Утром, с тревогой осматривая местность, я заметил примерно в миле от нас людей, направлявшихся к нашему укрытию, и немедленно спрятался вместе с детьми. Это, однако, оказались наши друзья, с которыми мы расстались ночью.

Мы долго совещались, куда идти, и так как никак не могли прийти к общему решению, то разошлись в разные стороны: друзья наши направились в глубь страны, а я с моими подопечными - к берегу моря.

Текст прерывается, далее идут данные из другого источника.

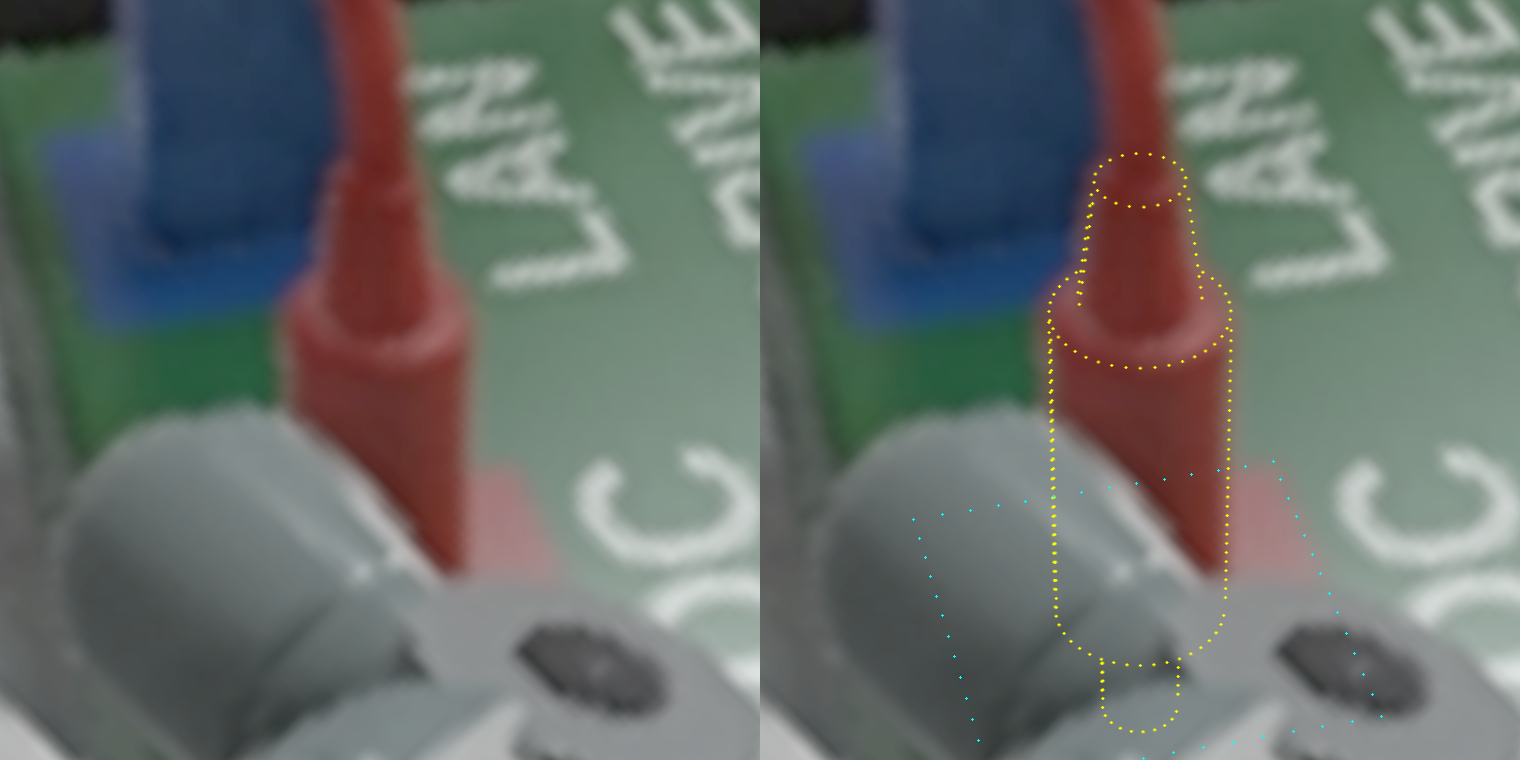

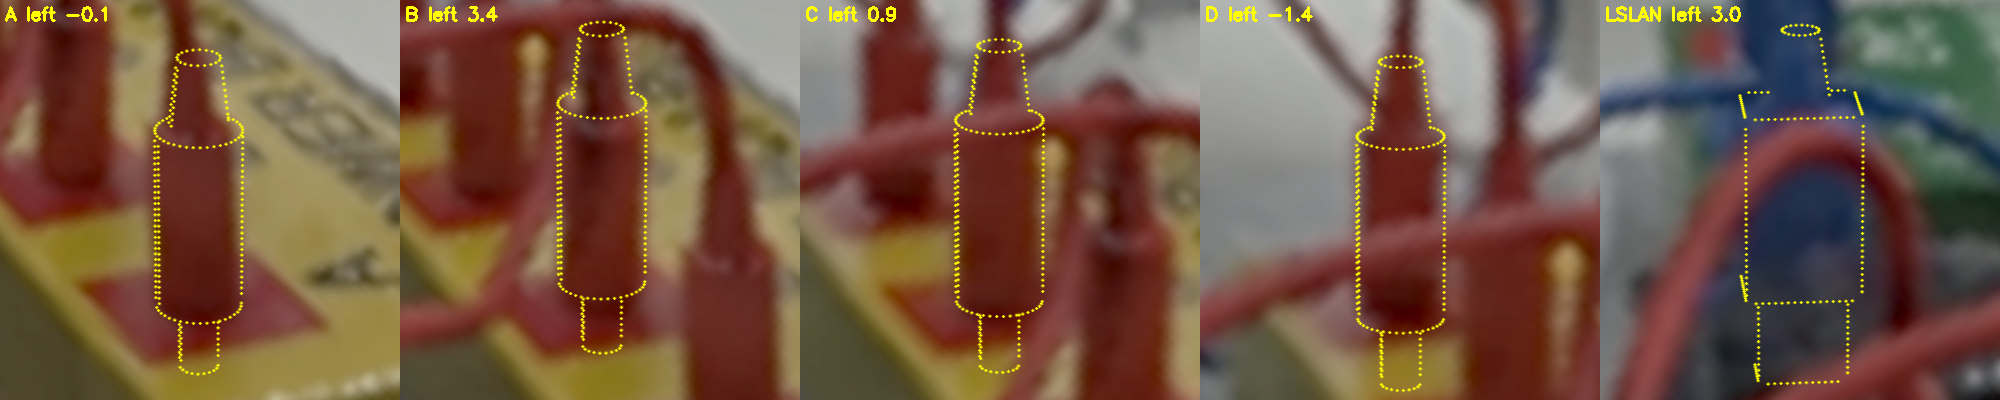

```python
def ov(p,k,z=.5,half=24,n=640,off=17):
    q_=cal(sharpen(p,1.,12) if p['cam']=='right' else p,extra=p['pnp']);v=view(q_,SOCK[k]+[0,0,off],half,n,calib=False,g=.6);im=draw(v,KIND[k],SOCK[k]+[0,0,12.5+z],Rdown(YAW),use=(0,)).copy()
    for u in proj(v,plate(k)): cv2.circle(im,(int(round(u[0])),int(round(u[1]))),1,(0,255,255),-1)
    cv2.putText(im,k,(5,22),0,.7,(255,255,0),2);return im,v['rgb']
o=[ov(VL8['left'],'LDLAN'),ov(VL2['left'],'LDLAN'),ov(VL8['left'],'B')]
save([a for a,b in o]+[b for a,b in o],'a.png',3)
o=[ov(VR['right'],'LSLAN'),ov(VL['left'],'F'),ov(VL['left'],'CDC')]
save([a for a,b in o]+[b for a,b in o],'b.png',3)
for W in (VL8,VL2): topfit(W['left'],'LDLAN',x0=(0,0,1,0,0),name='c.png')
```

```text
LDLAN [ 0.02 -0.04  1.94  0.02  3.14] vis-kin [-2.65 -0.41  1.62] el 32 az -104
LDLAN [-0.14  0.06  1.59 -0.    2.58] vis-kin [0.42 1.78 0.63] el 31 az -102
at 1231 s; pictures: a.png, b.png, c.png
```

Мы шли несколько дней и только в Манговаке сделали длительную остановку. Здесь мы питались моллюсками и диким виноградом, который в изобилии растет в этой местности.

- -

* Двуглавые змеи - это не сказочные животные, а отклонения от нормы, встречающиеся правда, довольно редко, у змей нескольких видов. Двуглавые змеи абсолютно жизнеспособны. Судя по описанию Бакли, ему довелось увидеть двуглавого удава, скорее всего так называемую ковровую змею вида Morelia . - Х. Р

- -

Был разгар лета, и нам почти не приходилось испытывать лишения. Что до меня, то я давно уже свыкся со всеми превратностями своей необычной жизни.

Передохнув, мы двинулись дальше и в конце концов дошли до реки Карааф, столь милой моему сердцу. Хижина, которую я построил, стояла целая и невредимая. Не знаю уж почему, но австралийцы не посещали ее, а если и посещали, то ничего внутри не трогали.

Я быстро восстановил плотину, но нам повезло не сразу: то погода не благоприятствовала, то прилив был слабый. Наконец мы взяли богатый улов, так что теперь у нас помимо кореньев было сколько угодно рыбы. Все бы ничего, если бы не беспокойство за детей, особенно за слепого мальчика. Ведь если ночью нападет чужое племя, бедняжка даже не сможет спрятаться. Представляете себе, какое облегчение я испытал, когда рядом с нами поселилась семья, с которой я был связан давней дружбой.